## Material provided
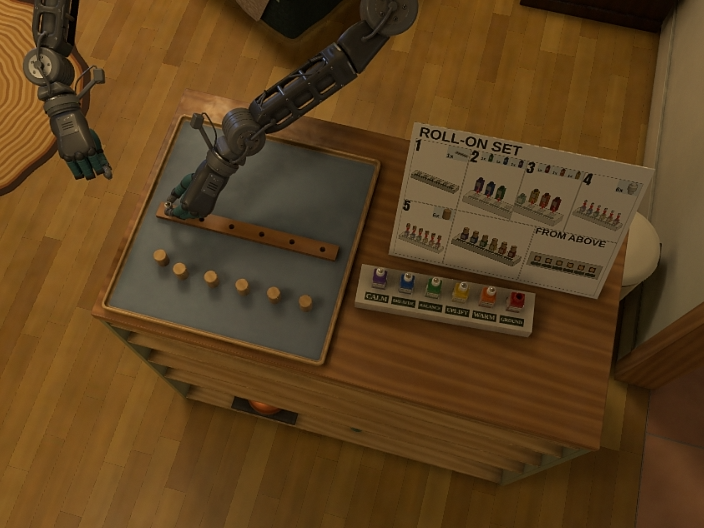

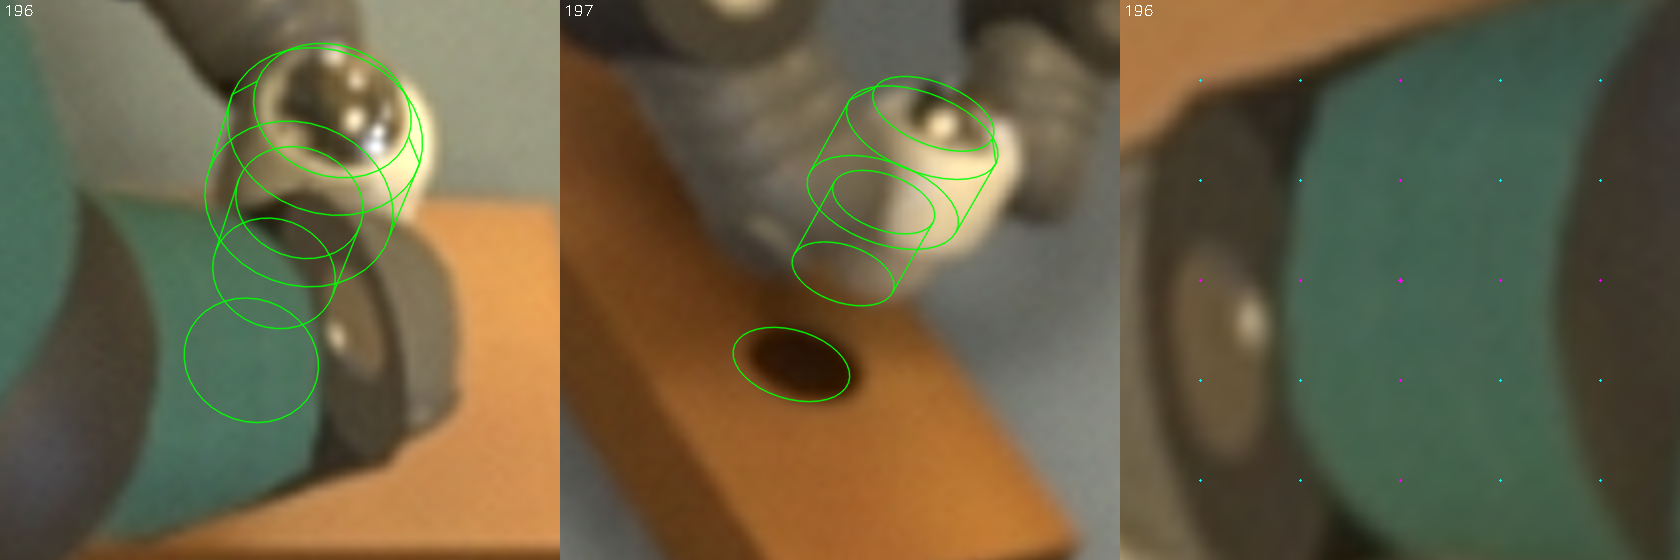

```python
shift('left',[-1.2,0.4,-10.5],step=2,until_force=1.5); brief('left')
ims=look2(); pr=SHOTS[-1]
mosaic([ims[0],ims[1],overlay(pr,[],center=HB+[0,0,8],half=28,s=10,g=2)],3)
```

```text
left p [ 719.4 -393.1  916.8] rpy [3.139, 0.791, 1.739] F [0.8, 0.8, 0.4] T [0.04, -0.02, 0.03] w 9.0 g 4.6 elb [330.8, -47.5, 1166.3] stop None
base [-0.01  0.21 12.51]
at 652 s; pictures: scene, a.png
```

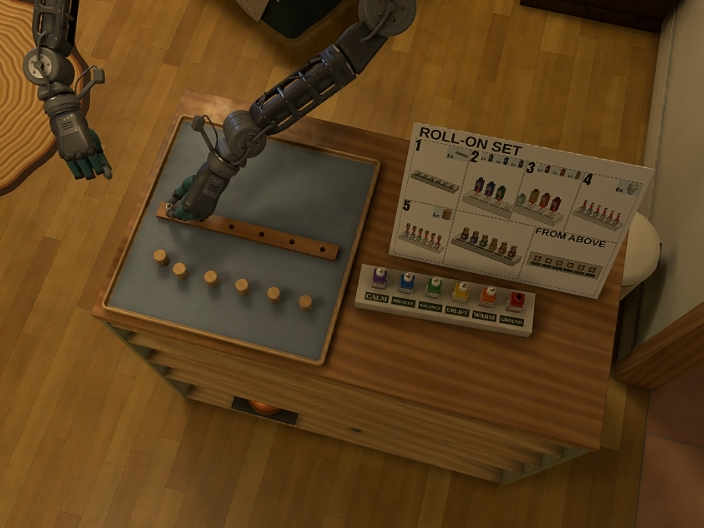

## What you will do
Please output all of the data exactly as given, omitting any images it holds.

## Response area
```python
shift('left',[-1.2,0.4,-10.5],step=2,until_force=1.5); brief('left')
ims=look2(); pr=SHOTS[-1]
mosaic([ims[0],ims[1],overlay(pr,[],center=HB+[0,0,8],half=28,s=10,g=2)],3)
```

```text
left p [ 719.4 -393.1  916.8] rpy [3.139, 0.791, 1.739] F [0.8, 0.8, 0.4] T [0.04, -0.02, 0.03] w 9.0 g 4.6 elb [330.8, -47.5, 1166.3] stop None
base [-0.01  0.21 12.51]
at 652 s; pictures: scene, a.png
```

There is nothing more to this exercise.